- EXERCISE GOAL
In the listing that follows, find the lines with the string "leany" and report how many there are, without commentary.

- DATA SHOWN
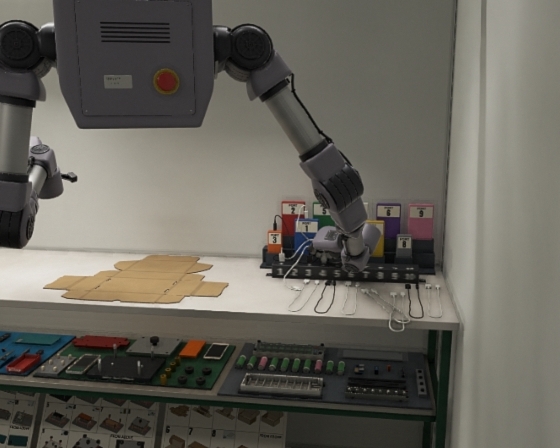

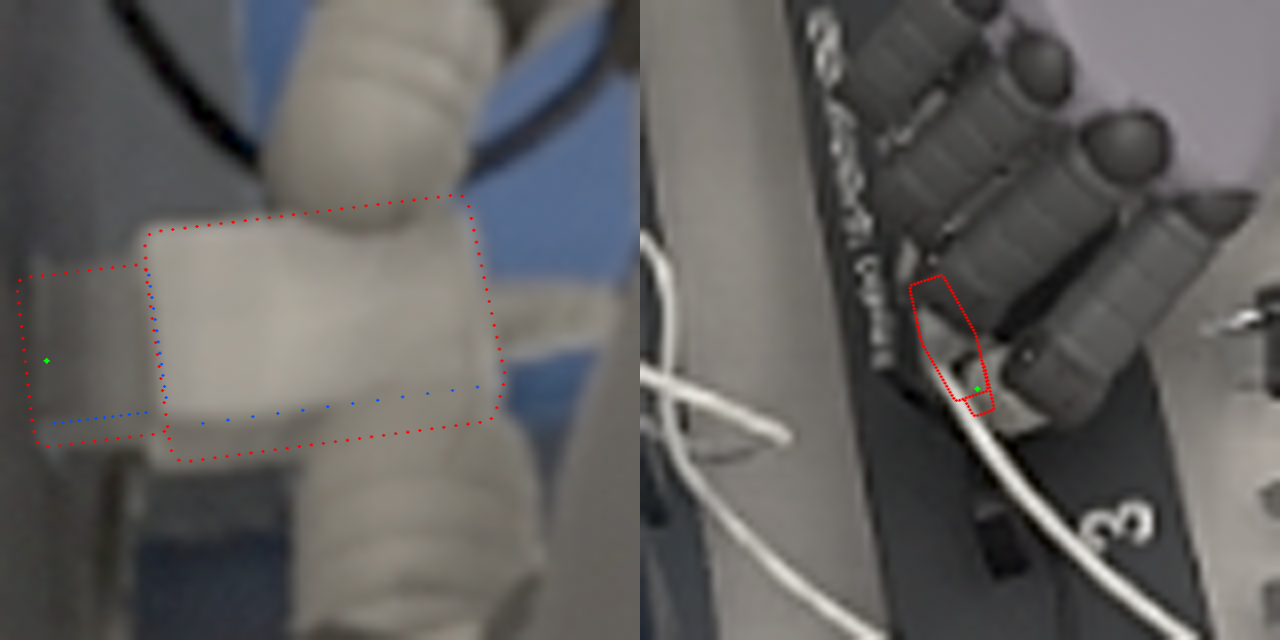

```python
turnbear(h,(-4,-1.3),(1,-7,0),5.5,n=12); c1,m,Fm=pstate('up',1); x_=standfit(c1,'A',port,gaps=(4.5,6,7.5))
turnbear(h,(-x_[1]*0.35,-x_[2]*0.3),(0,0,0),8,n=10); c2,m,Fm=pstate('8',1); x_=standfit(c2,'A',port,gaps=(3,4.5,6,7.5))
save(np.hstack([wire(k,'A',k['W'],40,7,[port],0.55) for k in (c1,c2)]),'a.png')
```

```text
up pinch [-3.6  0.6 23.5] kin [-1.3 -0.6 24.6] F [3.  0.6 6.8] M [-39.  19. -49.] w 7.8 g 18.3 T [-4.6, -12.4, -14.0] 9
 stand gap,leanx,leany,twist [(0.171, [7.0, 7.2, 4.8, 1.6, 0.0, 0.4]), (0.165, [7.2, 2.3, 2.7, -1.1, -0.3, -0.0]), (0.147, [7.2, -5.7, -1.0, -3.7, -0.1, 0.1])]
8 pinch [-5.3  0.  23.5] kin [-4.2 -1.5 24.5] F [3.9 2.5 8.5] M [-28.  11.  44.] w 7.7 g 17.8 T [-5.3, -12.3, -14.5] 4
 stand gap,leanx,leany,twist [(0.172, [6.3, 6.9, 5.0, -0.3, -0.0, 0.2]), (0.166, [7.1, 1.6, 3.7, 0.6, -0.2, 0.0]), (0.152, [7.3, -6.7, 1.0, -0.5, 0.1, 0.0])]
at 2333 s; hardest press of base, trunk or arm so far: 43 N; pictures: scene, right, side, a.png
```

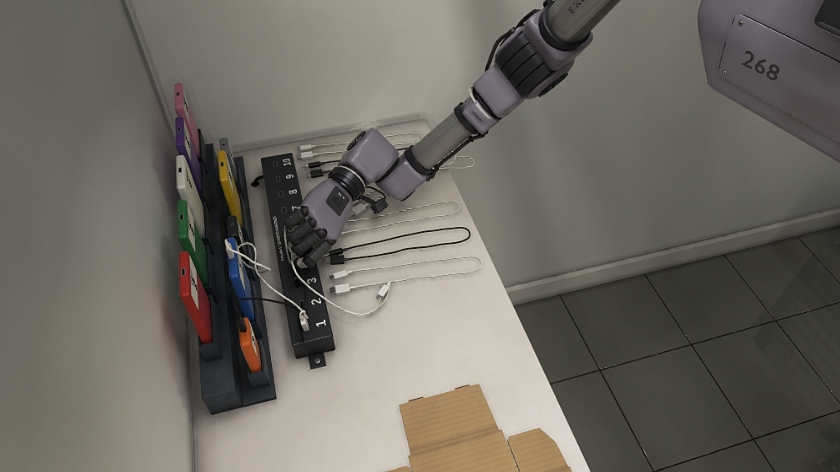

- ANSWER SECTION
2